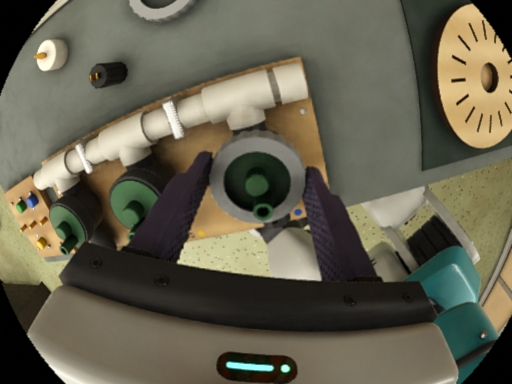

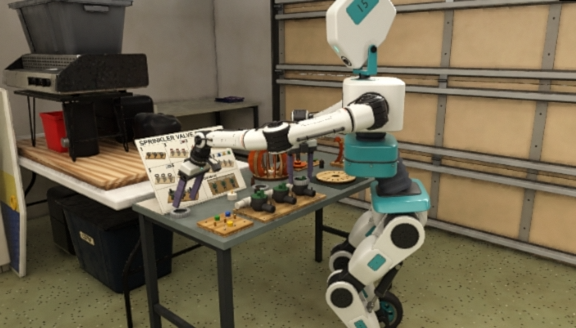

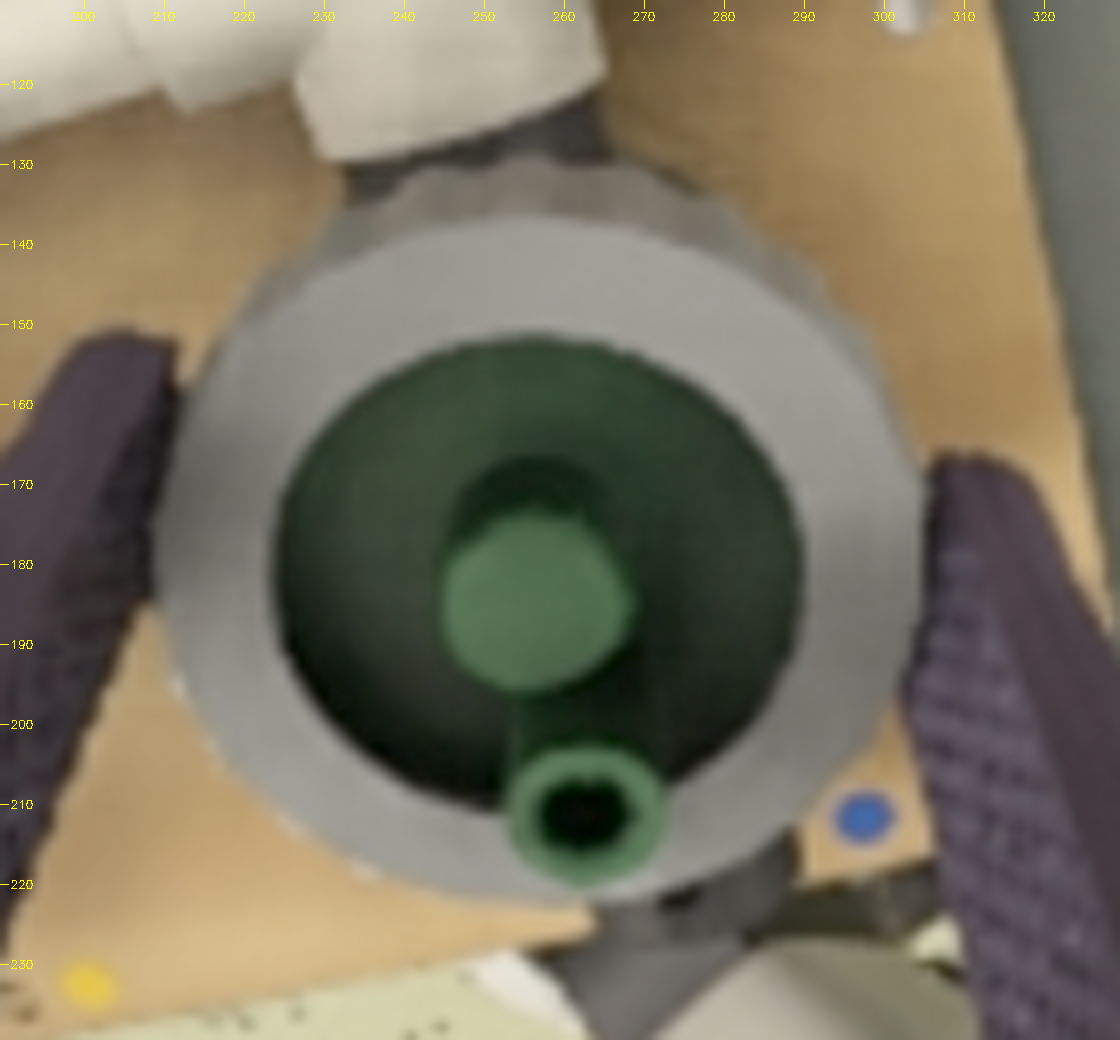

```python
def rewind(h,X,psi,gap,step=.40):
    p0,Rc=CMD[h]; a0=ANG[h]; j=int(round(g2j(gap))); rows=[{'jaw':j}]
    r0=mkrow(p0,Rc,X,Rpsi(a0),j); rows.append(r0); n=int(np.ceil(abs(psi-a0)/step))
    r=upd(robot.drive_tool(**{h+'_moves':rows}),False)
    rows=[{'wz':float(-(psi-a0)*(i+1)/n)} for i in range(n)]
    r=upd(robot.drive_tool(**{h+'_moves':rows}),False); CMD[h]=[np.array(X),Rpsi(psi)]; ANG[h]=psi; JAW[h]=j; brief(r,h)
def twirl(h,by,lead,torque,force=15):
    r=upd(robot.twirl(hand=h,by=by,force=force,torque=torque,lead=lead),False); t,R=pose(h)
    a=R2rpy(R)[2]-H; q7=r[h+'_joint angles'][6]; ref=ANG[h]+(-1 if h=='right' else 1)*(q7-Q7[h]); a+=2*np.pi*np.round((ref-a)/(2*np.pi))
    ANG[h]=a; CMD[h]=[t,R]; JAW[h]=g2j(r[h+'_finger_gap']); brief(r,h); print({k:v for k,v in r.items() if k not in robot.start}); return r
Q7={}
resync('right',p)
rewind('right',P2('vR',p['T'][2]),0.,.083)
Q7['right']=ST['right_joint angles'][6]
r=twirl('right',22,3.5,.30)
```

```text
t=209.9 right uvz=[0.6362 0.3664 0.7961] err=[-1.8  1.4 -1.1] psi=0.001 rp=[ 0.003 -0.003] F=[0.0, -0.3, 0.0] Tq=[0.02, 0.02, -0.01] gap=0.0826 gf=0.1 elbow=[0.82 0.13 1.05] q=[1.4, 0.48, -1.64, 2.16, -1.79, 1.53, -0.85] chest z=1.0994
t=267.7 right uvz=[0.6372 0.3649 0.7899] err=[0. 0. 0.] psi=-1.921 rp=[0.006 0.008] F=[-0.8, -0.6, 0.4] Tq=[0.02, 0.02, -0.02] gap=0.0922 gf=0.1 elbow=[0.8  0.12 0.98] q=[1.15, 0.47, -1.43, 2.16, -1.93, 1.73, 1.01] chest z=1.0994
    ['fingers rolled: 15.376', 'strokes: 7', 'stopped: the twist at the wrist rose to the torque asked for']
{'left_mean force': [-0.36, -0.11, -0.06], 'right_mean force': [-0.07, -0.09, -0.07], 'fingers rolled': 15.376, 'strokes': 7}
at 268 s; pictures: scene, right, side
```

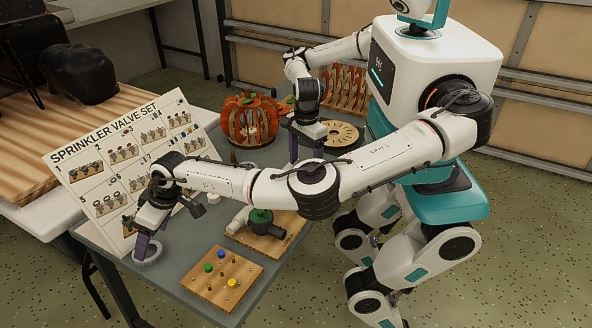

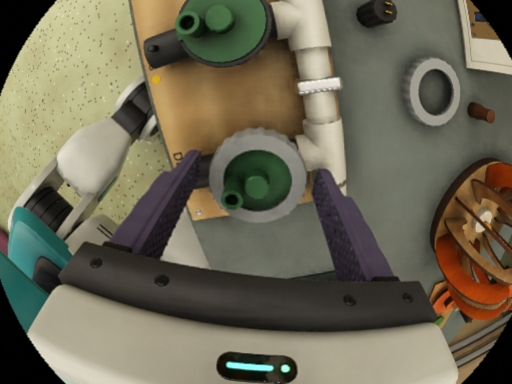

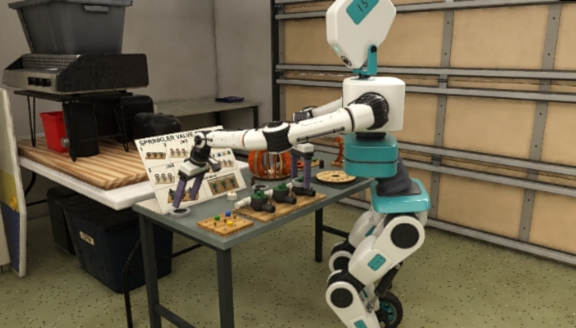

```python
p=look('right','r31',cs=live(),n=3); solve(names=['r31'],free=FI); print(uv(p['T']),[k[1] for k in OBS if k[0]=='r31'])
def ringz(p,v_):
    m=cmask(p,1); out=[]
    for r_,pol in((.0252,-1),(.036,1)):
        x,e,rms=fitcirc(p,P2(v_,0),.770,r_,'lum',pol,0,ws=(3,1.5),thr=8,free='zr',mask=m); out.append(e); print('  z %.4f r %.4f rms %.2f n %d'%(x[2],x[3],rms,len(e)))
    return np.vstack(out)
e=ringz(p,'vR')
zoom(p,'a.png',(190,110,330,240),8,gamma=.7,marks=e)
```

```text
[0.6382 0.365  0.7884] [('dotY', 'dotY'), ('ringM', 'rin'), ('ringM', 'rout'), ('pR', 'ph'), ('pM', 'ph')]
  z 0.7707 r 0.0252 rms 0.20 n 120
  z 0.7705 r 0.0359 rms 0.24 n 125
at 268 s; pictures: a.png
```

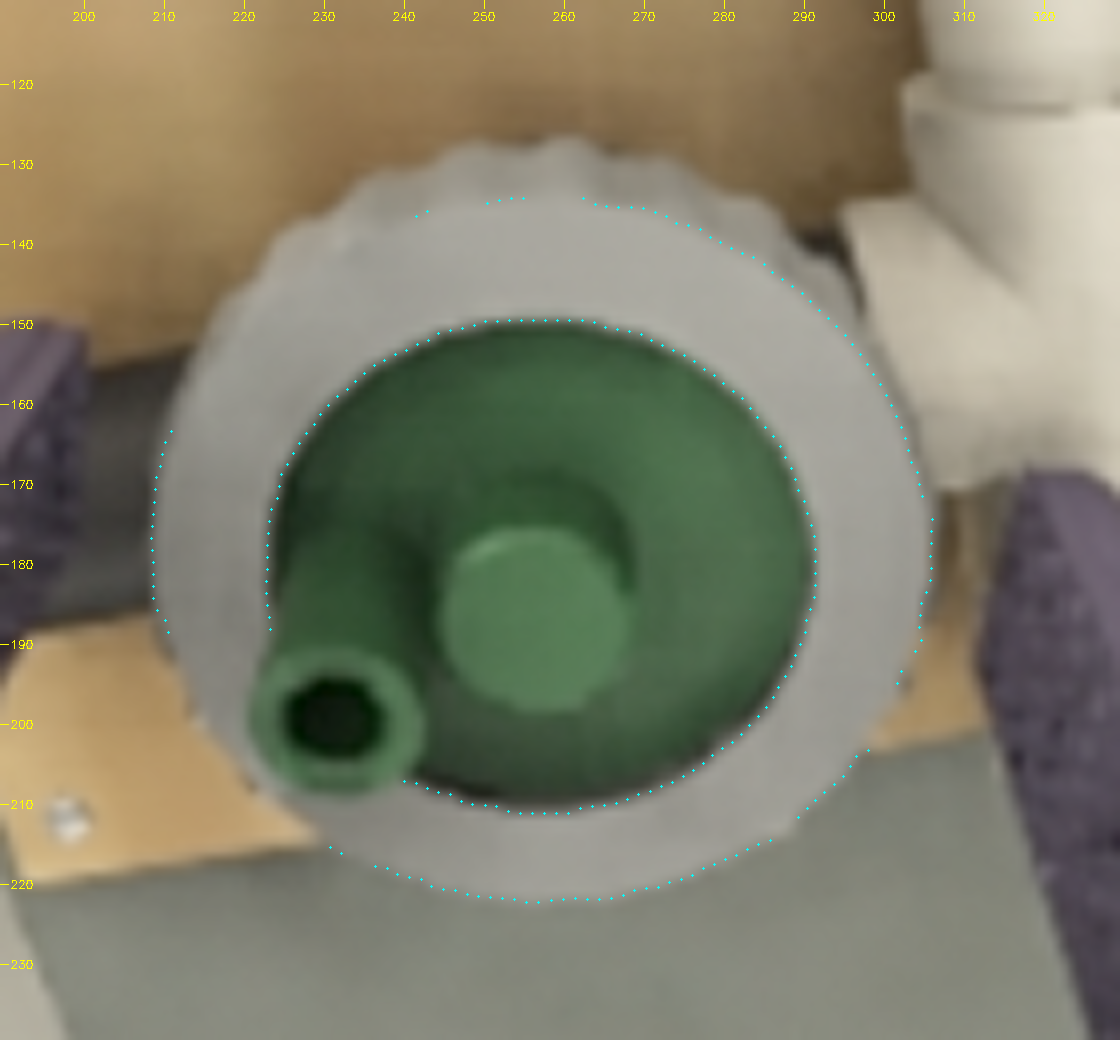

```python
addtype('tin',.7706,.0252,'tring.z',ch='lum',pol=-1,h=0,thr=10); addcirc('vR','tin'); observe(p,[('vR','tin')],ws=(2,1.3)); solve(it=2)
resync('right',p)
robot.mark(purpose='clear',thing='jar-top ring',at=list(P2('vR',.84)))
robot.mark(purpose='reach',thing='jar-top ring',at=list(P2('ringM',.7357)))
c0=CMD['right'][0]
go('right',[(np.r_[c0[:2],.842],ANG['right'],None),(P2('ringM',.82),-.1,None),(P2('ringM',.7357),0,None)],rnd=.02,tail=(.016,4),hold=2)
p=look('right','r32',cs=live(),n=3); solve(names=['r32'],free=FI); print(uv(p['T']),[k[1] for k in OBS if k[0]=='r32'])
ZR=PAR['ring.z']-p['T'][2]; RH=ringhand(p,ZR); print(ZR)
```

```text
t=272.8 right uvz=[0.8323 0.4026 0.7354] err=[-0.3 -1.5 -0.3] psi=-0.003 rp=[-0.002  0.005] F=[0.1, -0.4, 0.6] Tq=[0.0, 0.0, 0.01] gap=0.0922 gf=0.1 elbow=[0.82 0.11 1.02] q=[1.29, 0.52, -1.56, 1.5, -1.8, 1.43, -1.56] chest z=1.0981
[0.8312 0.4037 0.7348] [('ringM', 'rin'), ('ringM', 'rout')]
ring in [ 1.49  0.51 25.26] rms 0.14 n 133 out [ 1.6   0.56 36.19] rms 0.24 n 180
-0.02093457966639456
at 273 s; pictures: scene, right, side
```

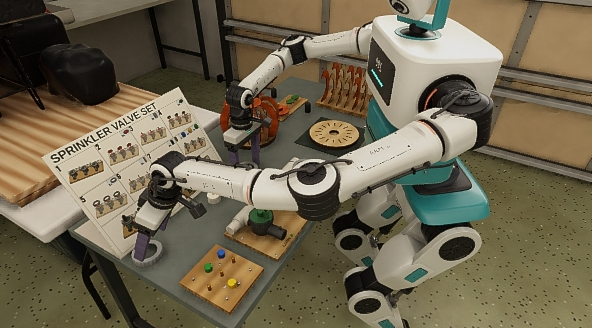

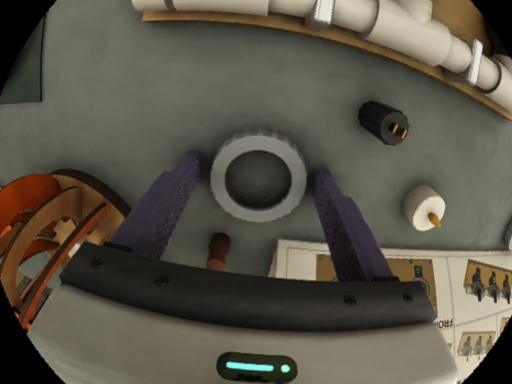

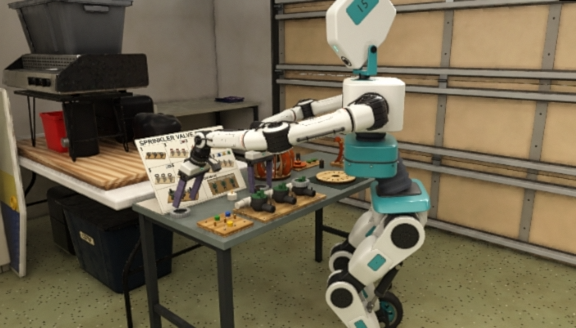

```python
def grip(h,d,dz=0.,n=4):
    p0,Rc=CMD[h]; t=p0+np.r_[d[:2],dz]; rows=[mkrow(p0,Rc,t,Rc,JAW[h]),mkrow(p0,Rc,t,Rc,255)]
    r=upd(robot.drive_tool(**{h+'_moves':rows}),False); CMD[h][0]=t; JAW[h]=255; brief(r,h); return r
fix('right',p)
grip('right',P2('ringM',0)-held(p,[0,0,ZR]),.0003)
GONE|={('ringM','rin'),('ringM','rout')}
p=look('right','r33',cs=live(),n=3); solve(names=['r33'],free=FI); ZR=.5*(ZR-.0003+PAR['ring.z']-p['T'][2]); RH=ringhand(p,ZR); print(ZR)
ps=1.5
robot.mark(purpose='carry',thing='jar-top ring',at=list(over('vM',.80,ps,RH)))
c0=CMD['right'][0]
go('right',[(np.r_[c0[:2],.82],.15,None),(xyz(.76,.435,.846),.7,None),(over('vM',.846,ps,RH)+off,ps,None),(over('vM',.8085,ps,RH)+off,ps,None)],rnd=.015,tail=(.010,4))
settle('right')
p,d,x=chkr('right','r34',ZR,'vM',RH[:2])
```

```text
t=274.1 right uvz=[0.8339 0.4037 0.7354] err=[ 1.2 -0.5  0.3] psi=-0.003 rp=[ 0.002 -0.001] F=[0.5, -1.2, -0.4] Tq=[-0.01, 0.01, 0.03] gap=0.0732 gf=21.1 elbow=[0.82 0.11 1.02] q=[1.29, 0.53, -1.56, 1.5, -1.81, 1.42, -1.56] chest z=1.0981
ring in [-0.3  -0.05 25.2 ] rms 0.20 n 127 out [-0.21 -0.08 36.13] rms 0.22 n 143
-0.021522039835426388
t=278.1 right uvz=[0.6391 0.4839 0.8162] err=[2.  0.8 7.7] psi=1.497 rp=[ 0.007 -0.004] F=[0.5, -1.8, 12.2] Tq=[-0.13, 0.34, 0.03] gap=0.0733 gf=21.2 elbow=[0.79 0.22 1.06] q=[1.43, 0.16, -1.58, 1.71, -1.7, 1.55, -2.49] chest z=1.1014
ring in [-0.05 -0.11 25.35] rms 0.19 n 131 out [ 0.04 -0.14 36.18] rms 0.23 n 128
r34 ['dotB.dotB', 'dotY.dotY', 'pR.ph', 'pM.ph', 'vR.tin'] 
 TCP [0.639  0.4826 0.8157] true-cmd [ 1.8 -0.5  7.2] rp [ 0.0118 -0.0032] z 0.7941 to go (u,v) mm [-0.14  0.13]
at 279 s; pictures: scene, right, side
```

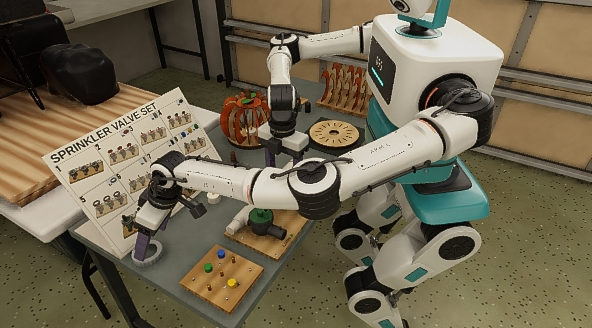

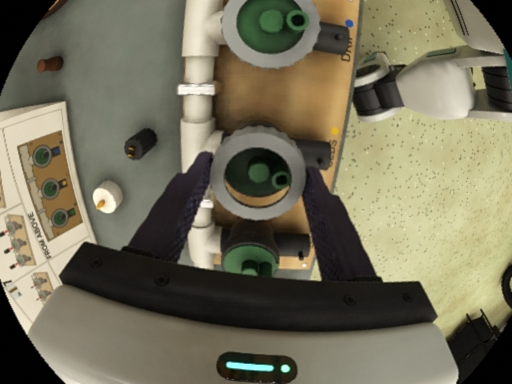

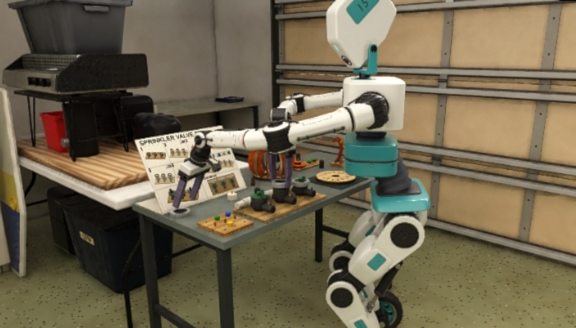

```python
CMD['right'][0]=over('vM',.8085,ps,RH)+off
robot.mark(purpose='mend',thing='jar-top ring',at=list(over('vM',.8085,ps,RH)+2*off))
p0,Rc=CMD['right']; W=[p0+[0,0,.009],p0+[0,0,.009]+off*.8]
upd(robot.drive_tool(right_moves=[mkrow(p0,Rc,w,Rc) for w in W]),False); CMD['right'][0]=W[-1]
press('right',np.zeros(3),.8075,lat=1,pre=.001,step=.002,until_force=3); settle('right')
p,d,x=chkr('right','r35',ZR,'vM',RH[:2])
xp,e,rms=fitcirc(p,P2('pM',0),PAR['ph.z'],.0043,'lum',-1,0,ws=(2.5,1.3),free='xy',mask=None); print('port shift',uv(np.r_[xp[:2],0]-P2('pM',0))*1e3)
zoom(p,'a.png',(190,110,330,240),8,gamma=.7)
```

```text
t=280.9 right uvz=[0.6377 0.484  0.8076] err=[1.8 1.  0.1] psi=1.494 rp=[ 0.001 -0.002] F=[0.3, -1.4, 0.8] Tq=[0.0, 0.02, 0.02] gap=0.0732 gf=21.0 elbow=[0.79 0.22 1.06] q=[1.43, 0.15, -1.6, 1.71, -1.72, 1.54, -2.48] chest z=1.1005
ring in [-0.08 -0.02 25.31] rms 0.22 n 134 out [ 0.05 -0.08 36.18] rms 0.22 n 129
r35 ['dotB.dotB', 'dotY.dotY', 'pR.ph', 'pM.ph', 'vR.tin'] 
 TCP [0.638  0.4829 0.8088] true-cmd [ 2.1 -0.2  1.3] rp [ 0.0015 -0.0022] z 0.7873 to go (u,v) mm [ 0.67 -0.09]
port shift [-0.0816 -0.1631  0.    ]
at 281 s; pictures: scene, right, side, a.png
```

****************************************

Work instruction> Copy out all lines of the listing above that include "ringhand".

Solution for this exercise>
ZR=PAR['ring.z']-p['T'][2]; RH=ringhand(p,ZR); print(ZR)
p=look('right','r33',cs=live(),n=3); solve(names=['r33'],free=FI); ZR=.5*(ZR-.0003+PAR['ring.z']-p['T'][2]); RH=ringhand(p,ZR); print(ZR)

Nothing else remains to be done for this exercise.